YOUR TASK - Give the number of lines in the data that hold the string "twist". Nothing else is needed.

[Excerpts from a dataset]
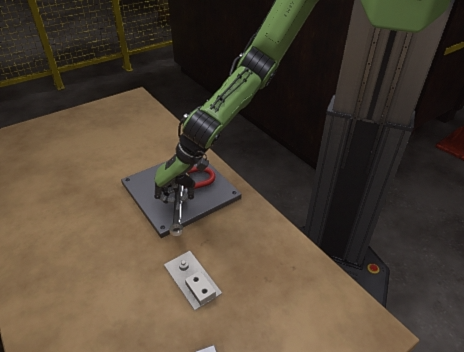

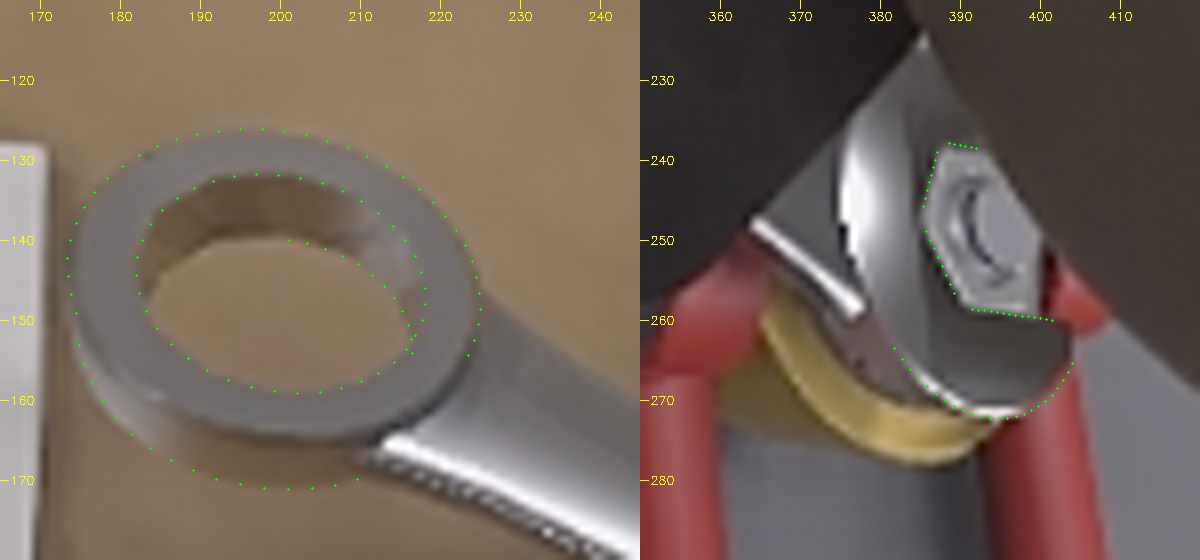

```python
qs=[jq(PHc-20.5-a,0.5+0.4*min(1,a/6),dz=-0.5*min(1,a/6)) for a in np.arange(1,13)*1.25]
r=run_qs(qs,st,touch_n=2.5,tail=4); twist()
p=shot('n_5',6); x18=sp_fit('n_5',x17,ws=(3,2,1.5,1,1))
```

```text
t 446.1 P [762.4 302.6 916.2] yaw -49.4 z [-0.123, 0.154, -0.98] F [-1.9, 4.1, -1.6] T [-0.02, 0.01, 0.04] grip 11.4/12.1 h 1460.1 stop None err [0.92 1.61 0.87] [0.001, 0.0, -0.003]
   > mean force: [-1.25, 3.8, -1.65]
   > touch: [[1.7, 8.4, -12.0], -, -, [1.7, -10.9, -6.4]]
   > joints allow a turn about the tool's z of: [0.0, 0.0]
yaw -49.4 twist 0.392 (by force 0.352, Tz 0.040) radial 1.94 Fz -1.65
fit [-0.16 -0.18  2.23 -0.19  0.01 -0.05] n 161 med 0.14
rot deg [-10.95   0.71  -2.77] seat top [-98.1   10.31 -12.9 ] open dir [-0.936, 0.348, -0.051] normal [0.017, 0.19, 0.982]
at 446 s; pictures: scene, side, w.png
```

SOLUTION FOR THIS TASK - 2